The trace may be amplified too much. This will mean it is trying to spend all its time above or below the screen! Try turning down the channel ‘gain’ knobs. These are usually marked in units like “Volts/cm”. A setting like “5V/cm” is usually low enough to see the traces.
The trace position may be wrong. You can think of the 'scope traces as being graphs of input voltage against time. Time is scaled along the horizontal (x) axis, and voltage against the vertical (y) axis. However, the 'scope doesn't show you the axes or the graph origin. The ‘position’ controls let you move the origin around the screen. When you start, it may be set in a place which causes the 'scope to try and draw traces somewhere off-screen. Try adjusting these controls to their middle settings. (They may be called ‘offset’ or ‘shift’ controls, or something like that, on your 'scope.)
The traces may be being drawn too swiftly across the screen. If the timebase setting is too ‘fast’ the spot which draws out the trace may zip across the screen so quickly that it doesn't light it up properly. Try slowing down the time base setting. i.e., if it was set at, say, 1 sec/cm, change it to 10 msec/cm.

Hopefully, by now you should see something on-screen — even if it is just one or two flat horizontal lines.

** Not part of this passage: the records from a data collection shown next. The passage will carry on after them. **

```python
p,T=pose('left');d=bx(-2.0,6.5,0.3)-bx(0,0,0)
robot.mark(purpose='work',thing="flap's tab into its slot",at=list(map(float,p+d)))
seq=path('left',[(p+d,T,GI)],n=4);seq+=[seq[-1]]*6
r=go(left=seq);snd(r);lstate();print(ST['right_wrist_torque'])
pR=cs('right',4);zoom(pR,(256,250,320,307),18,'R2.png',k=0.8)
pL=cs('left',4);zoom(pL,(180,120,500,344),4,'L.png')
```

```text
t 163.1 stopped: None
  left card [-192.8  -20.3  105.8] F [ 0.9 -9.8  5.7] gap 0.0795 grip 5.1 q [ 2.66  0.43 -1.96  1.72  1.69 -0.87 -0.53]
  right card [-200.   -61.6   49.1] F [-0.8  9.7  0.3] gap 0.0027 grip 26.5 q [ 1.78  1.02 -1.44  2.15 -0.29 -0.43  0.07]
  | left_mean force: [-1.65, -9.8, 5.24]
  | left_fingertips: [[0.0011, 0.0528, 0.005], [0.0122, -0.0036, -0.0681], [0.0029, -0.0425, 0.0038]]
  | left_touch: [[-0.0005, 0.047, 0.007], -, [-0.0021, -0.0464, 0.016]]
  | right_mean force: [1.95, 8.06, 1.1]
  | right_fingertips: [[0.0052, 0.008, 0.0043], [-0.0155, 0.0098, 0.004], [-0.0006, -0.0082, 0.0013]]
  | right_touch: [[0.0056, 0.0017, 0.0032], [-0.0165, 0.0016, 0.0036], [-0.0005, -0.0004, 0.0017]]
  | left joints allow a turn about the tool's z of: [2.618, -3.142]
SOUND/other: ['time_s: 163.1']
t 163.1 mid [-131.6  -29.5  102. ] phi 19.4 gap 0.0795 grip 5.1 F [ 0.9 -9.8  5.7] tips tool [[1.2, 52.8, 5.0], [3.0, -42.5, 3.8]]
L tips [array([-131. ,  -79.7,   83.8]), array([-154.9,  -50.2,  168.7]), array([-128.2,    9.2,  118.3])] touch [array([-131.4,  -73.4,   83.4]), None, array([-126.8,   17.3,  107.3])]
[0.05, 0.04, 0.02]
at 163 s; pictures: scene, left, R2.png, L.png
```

To go further you need to put some sort of signal voltage into the 'scope. When actually using the 'scope, you should alter the brightness, gain, etc, to suit whatever you are doing. For example, if you turned up the brightness to help find the trace, it may now be rather high. If so, just turn it down to a comfortable level. The lab should be well-lit and you shouldn't need to use the 'scope as an extra light source!

Your 'scope is a dual-trace oscilloscope. This means it can show two waves on-screen at the same time. It may, however, have been set to only show one of them. There should be a row of buttons or a knob somewhere marked with things like, “Ch A, Ch B, Chop, Alt”. Check these are set to Chop or Alt to get both traces.

Set up your signal generator to give a sinewave of about 1 kHz of moderate size (e.g. a Volt or so) and connect it to the 'scope. (If you have an R.S. signal generator, don't use its ‘TTL’ output as this can only provide squarewaves!) One of the traces should now show sines of life (ouch! sorry about that!).

You can alter the vertical size of the wave using the ‘volts/div’ controls. Adjust these so the wave amplitude covers, say, half the screen. The number of cycles shown across the screen depends upon the timebase setting. Adjust this so that there are just a few cycles across the width of the screen. All being well, one trace will still be flat, and the other will show a clear sinewave pattern. If you see a jumble of sinewaves — or a wave that ‘drifts’ across the screen — the triggering controls need adjusting. These help the 'scope to display the waveform by controlling when the instant when each trace scan begins.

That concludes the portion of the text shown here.